No coração do Xingu, em uma região repleta de mistérios e beleza selvagem, uma equipe de cinema de Mato Grosso embarcou em uma expedição em busca do “Mel da Floresta-Xingu”.
O objetivo era produzir um documentário que mostrasse a produção de mel dos indígenas com um método revolucionário desenvolvido pela apicultora Clarice Saueressig, e neste processo, capturasse também alguns aspectos da vida e da cultura da etnia Ikpeng, mergulhando em suas tradições e revelando a incrível harmonia entre o povo e a natureza.

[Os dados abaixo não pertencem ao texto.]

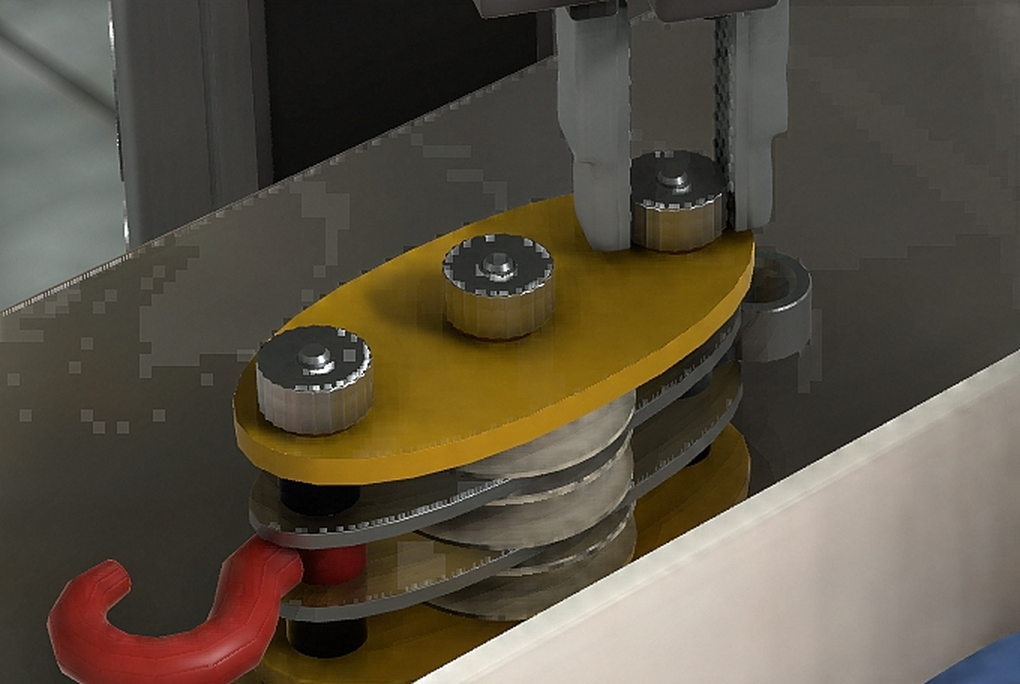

A jornada começou em Cuiabá, seguiu para Lucas do Rio Verde, Sinop e culminou com uma longa viagem de oito horas de barco sob o sol escaldante através dos rios Von den Steinen, Ronuru e Xingu, até chegar à remota aldeia Arayó, lar dos Ikpeng. A equipe, liderada por Jorge Sepulveda, proponente do projeto contemplado pela Secel-MT, estava repleta de expectativas e preocupações logísticas.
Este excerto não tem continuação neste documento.